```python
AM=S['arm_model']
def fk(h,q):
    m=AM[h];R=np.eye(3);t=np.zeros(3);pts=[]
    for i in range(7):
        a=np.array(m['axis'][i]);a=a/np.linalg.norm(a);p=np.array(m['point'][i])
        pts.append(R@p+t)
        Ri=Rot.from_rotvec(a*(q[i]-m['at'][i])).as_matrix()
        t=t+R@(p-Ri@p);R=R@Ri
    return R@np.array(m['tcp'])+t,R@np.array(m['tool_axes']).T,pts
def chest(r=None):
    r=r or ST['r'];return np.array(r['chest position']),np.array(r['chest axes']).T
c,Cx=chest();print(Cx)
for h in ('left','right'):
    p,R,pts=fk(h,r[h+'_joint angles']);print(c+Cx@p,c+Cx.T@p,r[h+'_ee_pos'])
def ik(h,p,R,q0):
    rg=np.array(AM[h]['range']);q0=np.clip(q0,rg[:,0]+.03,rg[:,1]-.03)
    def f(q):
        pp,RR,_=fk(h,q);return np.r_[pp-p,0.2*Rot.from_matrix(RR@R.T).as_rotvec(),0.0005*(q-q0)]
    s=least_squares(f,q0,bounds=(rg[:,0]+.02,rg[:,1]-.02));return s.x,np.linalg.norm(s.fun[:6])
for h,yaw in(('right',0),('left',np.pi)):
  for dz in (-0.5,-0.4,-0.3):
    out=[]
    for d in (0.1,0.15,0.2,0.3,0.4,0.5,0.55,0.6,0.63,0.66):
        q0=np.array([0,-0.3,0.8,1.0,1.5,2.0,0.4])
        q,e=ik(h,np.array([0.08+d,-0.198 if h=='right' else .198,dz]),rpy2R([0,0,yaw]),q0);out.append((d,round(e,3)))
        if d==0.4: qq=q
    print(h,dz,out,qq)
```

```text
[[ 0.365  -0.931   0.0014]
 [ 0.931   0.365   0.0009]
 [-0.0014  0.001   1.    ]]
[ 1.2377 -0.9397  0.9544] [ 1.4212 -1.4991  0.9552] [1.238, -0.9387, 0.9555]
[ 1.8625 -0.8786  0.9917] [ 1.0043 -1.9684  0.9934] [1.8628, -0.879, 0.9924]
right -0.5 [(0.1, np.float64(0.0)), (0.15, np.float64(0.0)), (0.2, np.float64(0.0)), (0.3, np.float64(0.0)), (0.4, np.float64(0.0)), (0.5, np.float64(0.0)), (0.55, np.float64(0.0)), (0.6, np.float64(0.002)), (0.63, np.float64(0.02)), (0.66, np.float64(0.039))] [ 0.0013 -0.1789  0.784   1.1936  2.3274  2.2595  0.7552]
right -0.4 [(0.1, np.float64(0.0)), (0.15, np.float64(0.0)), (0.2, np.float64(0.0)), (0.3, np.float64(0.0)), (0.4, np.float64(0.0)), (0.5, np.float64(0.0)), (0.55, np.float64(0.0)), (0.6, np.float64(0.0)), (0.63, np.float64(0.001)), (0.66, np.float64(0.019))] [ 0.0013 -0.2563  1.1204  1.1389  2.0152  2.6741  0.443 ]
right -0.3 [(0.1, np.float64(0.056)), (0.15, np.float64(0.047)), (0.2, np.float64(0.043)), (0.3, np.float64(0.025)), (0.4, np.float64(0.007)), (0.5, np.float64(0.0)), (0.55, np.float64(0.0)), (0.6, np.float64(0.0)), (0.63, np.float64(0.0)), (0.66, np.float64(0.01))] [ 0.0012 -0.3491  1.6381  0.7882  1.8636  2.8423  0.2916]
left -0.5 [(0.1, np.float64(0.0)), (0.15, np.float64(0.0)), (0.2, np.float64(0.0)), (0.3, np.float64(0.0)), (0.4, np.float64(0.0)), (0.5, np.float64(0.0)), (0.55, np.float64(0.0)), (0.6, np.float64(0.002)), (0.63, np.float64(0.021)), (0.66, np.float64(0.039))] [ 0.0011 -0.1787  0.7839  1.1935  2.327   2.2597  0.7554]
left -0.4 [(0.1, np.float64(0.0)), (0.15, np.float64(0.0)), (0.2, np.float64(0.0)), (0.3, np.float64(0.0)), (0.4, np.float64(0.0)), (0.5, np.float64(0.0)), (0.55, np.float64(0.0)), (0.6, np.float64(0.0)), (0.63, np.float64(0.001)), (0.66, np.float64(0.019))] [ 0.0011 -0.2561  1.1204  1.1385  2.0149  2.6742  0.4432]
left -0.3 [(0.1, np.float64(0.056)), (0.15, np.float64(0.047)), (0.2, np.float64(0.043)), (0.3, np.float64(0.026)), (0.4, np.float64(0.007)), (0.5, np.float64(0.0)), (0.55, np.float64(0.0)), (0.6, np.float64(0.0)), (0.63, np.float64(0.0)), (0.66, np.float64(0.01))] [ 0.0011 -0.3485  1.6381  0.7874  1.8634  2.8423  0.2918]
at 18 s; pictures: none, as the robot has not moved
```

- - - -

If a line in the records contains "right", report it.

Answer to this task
for h in ('left','right'):
for h,yaw in(('right',0),('left',np.pi)):
        q,e=ik(h,np.array([0.08+d,-0.198 if h=='right' else .198,dz]),rpy2R([0,0,yaw]),q0);out.append((d,round(e,3)))
right -0.5 [(0.1, np.float64(0.0)), (0.15, np.float64(0.0)), (0.2, np.float64(0.0)), (0.3, np.float64(0.0)), (0.4, np.float64(0.0)), (0.5, np.float64(0.0)), (0.55, np.float64(0.0)), (0.6, np.float64(0.002)), (0.63, np.float64(0.02)), (0.66, np.float64(0.039))] [ 0.0013 -0.1789  0.784   1.1936  2.3274  2.2595  0.7552]
right -0.4 [(0.1, np.float64(0.0)), (0.15, np.float64(0.0)), (0.2, np.float64(0.0)), (0.3, np.float64(0.0)), (0.4, np.float64(0.0)), (0.5, np.float64(0.0)), (0.55, np.float64(0.0)), (0.6, np.float64(0.0)), (0.63, np.float64(0.001)), (0.66, np.float64(0.019))] [ 0.0013 -0.2563  1.1204  1.1389  2.0152  2.6741  0.443 ]
right -0.3 [(0.1, np.float64(0.056)), (0.15, np.float64(0.047)), (0.2, np.float64(0.043)), (0.3, np.float64(0.025)), (0.4, np.float64(0.007)), (0.5, np.float64(0.0)), (0.55, np.float64(0.0)), (0.6, np.float64(0.0)), (0.63, np.float64(0.0)), (0.66, np.float64(0.01))] [ 0.0012 -0.3491  1.6381  0.7882  1.8636  2.8423  0.2916]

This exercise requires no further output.